Бородач сразу ослабел, сник.

— А я виноват, что ли? Под наганом кого хошь повезешь. Не знаю, кто они были. На рассвете приехали мы на станцию Перевал. Ко мне на паровоз поднялся Гермаш, с револьвером, с ним был мужчина в гимнастерке, с винтовкой. Когда отъехали от Перевала верст семь, ну к воинскому разъезду, Гермаш приказал остановить поезд. «Зачем?» — спрашиваю. «Не твое дело, — отвечает, — держи язык за зубами». Они пошли к вагонам, откуда выскочили человек двенадцать с винтовками, вроде бы русские и туркмены. Потом вывели комиссаров, завели за песчаные бугры и открыли по ним стрельбу. Кто расстреливал? Пятерых знаю: Гермаша, Худоложкина, Пиотровича, Седых и Анисимова. Все они были у власти. И еще один был, наверное, англичанин. А там пес его знает. Трупы закопали.

— Где закопали, знаешь?

— Вроде бы запомнил: видел, как туда бегали с лопатками.

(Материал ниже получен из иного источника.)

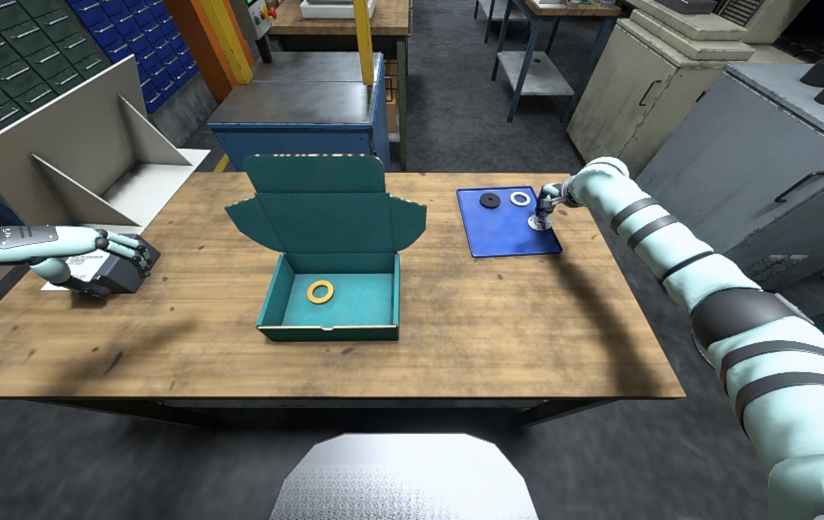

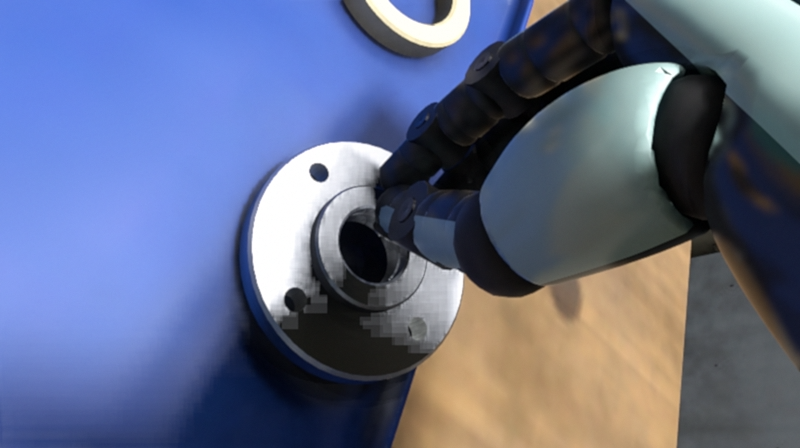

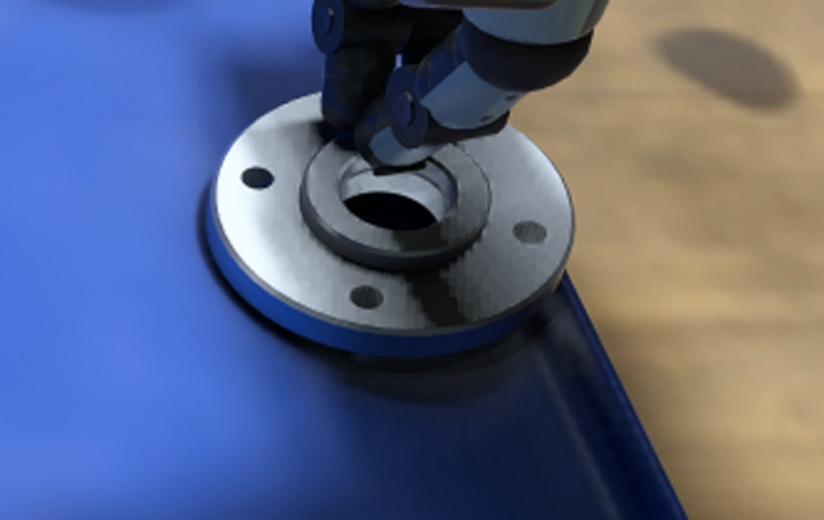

— Поедешь со мной, укажешь место!

— Линия-то взорвана. Как поедем?

— Линию сейчас восстановим.

В сопровождении красноармейцев и местных железнодорожников Куйбышев выехал на дрезине на перегон Перевал — Ахча-Куйма. Думалось, Щеголютин сразу же укажет место, останется лишь выкопать трупы расстрелянных комиссаров и привезти их на станцию Айдин.

На месте все оказалось сложнее. Барханы, заросшие по склонам селитрянкой, были похожи друг на друга как братья-близнецы. Серые песчаные горы, а над ними мутно-желтая дымка.

— Вроде бы здесь... — неуверенно сказал Щеголютин.

— Будем копать.

Они копали сутки. Скоро все выдохлись. А Куйбышев все копал и копал. Копал без устали он и на вторые сутки. Все безрезультатно.

— Отсюда не уйдем, пока не разыщем! — сказал он твердо, и все поняли: так оно и будет. Трое суток лазил он с лопатой по барханам. Наконец и его силы иссякли, он едва стоял на ногах.

— Где-то здесь, может, вон там? — лепетал Щеголютин, понимая, что ему больше не верят и что все может кончиться для него очень плохо.